Parmi les techniques ou recommandations sylvicoles à prendre en faveur de l’avifaune, les suivantes sont aisées à mettre en œuvre :
– La conservation d’arbres à cavités ou morts, à terre et sur pied, le traitement des lisières, intérieures ou extérieures, en structures étagées laissant passer les vents forts tout en les ralentissant, assure également un rôle nourricier par tous les insectes accueillis, ainsi que celui de lieu de nidification et de reproduction. Citons par exemple le massif de Moulière en Vienne qui fait l’objet d’aménagement de lisières favorables à l’Egoulevent d’Europe, et indirectement à la Fauvette à tête noire… Lisières ondulées et non pas droites, semi-perméables et non opaques.
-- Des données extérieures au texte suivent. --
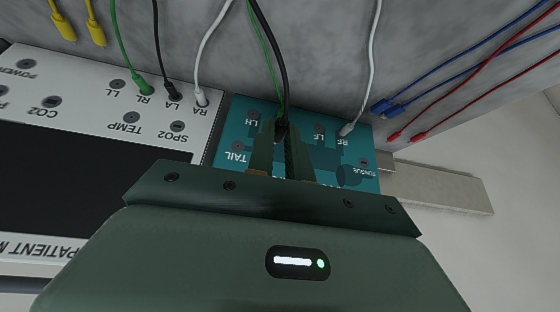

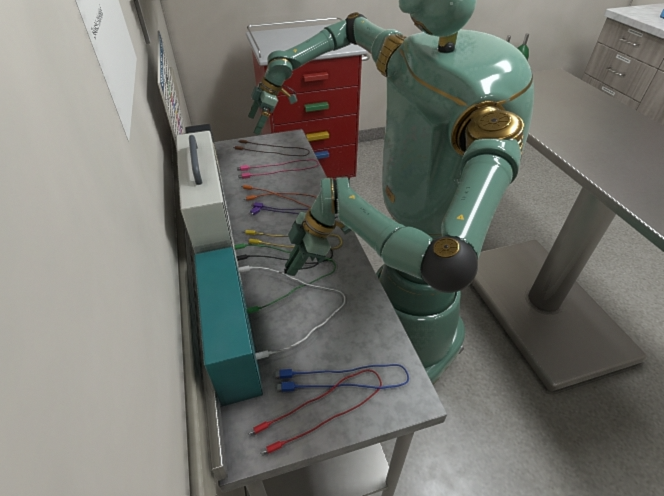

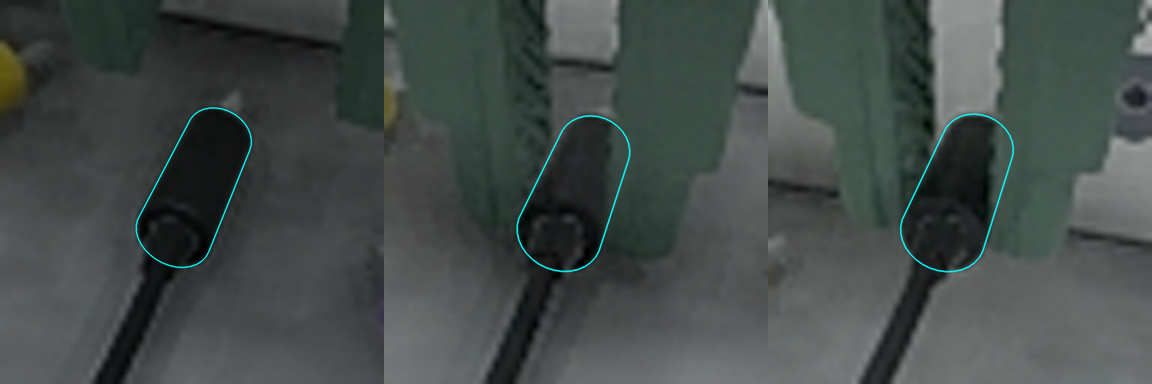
– Le maintien, la création, ou encore le développement, d’une diversité maximale de strates : chacune d’entre elles étant le support de niches écologiques variées et précises, recherchées par telle ou telle espèce : le merle et le Pouillot siffleur s’intéressent à la strate herbacée, le premier pour se nourrir, le deuxième pour nicher ; les gobemouches fréquentent surtout la strate arborescente, alors que les mésanges aiment tout autant la strate arbustive… la Sittelle torchepot anime troncs et vielles branches, le Pipit des arbres le feuillage alors que le troglodyte apprécie mousses et lichens des bas étages… Cette hétérogénéité spatiale est essentielle.
Autrement dit : le sous-étage est bon pour l’humus, très bon pour le gainage de nos essences de production excellent pour limiter l’appétit des ongulés, parfait pour nourrir, dissimuler, loger les oiseaux (chacun appréciera les contraintes, par ailleurs évidentes, liées à la lutte contre l’incendie ou l’efficience de la régénération).
Les stades de régénération de la futaie régulière sont particulièrement favorables aux fauvettes, hypolaïs, bruants… le taillis simple, pratiquement non stratifié, n’est guère accueillant pour la gente ailée, sauf pour la construction d’aires de rapaces, comme l’épervier… ou pour la Bécasse des bois, qui fréquente les taillis d’une quinzaine d’années. De même, le perchis en futaie régulière n’est guère favorable : mais il s’agit en fait de considérer la biodiversité avienne non pas à l’échelle de la parcelle, mais bien du massif : c’est l’alternance de milieux ouverts, fermés, semi-fermés, leur rotation en quelque sorte, qui permet un accueil optimum des oiseaux (3).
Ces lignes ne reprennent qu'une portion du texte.